17 July 2021

THE TYRANNY OF BATTLE DRILL 6

Richard D. Hooker

Earlier this year, a video of 10th Mountain Division soldiers conducting live-fire room-clearing training—the famous “Battle Drill 6”—went viral. In the video, the soldiers repeatedly “flagged” each other, pointing loaded weapons at fellow soldiers during the drill. Experts also condemned the poor techniques shown during the exercise. The resulting furor led the division’s command sergeant major to comment publicly, promising to “fix this.”

There is a deeper question here. Why are conventional infantry soldiers doing room clearing at all?

This question may shock many. After all, every infantry soldier in the force today, from private to sergeant major, has been brought up in a culture of room clearing. All infantry units train on it. But this wasn’t always the case. Through the early 1980s, infantry soldiers did not “stack up” and rush into rooms full of enemy soldiers, guns blazing. So what happened?

The story begins with the failed raid to rescue Israeli Olympic team members held hostage by Palestinian terrorists in Munich in 1972 and the creation of a new, elite Army unit—1st Special Operational Detachment–Delta (1st SFOD-D)—a few years later. Initially intended partly as a hostage rescue force, the unit needed to be able to storm airliners and hotel rooms to free hostages. This task required precise accuracy and an absolute minimum of collateral damage—after all, discriminating between the hostage and the enemy was the whole point. Hostage rescue required an incredibly high level of training, and it was accepted that the soldiers selected for the elite unit would face great risks to save hostages.

Over time, Army Ranger units occasionally worked with 1st SFOD-D, often as “outer cordon” forces as seen in the movie Black Hawk Down. Room clearing was seen as sexy and cool, and it spread to the Rangers and then to Army Special Forces. These units had higher priority and more training resources than conventional units, but not as high as 1st SFOD-D. Nevertheless, their adoption of room clearing suggests that they felt confident that they could meet the high demands of the drill. Along the way, the link between hostage rescue and room clearing faded, because those units as a rule didn’t do that. Room clearing became a battlefield task. By the late ‘80s, as leaders from the Rangers rotated back into conventional light infantry units, they brought a mania for room clearing with them. Battle Drill 6—“Enter and Clear a Room”—now became enshrined in doctrine. Not to be outdone, even the Marine Corps bought in.

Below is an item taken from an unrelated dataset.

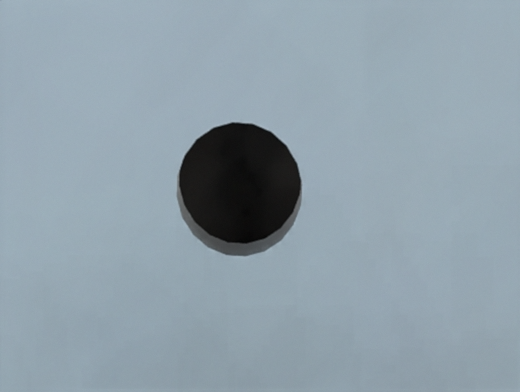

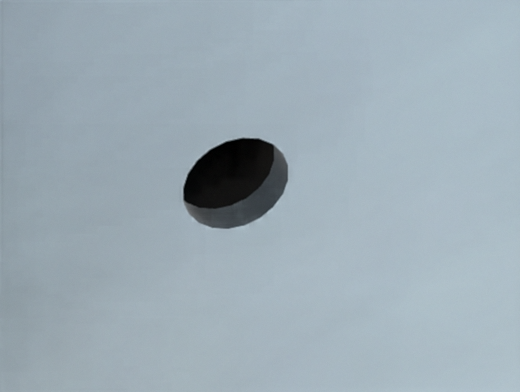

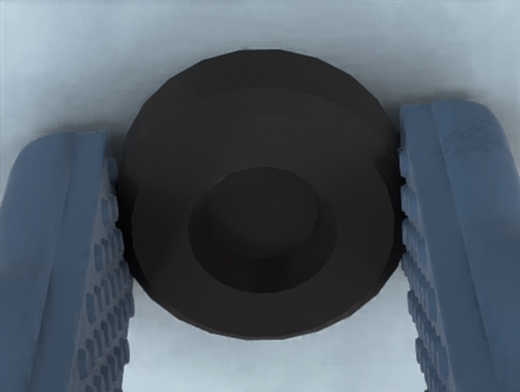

After 9/11, it was all the rage. Iconic footage of four-man stacks kicking in doors became commonplace. One famous image from Iraq saw a blood-soaked Marine first sergeant, pistol in hand, being carried out of a building in Iraq. Commanders were shot running into buildings. And lots of privates.

There’s no question that urban combat is dangerous and demanding. But that’s not a reason to be tactically inept. The US Army learned lessons from extensive experience with urban combat in World War II, about the importance of fires, high explosives, and soldier protection. Tanks would often accompany infantry to deliver devastating fires before soldiers entered buildings (as seen in the Brad Pitt movie Fury). Infantry squads and platoons would blow “mouseholes” through walls rather than run through doorways, and used hand grenades before entering rooms and buildings. The Russian army resorted to the same tactics after suffering cruel losses in its initial foray into Grozny in Chechnya. In the Second Battle of Fallujah in 2004, US forces lost ninety-five killed and 560 wounded in a matter of days, many while entering buildings. Yet these experiences did little to dampen the enthusiasm for Battle Drill 6. Today, memories of Iraq and Afghanistan are fading. But our love for room clearing continues unabated.

The simple truth is that conventional units will never achieve the level of proficiency required to effectively enter and clear a room or building with a modicum of safety using the four-man stack. They just aren’t given the resources—the bullets, the time—to be that good. As the saying goes, they are the chainsaw, not the scalpel. In the shoot house, no one is firing through walls (unlike in the movies, bullets go through walls—just check out the footage of Waco). No one is boobytrapping stairwells. And no one is shooting back with live rounds. In the real world, the first man through the door into a room occupied by the enemy usually gets shot in the face.

There is of course an argument that we can’t just level every building or compound that may be occupied by the enemy. But there are alternatives. Surrounding a building and executing a tactical callout is one. Exercising tactical patience and catching the enemy in movement or outside the building is another. Persistent observation and engagement by drones or attack helicopters is yet another. When all else fails, the discriminate use of high explosives in a room or building is always preferable to launching a young soldier through a doorway and into fire. It is certainly true that unintended civilian casualties may ensue, and everything possible should be done to avoid them. But that risk is the unfortunate price of any decision to fight in cities where the civilian population is present. Commanders face horrible choices in these scenarios. But maximizing soldier risk instead of minimizing it is always the wrong choice. Let’s leave stacking up to the high-end special operations units, and get back to the chainsaw.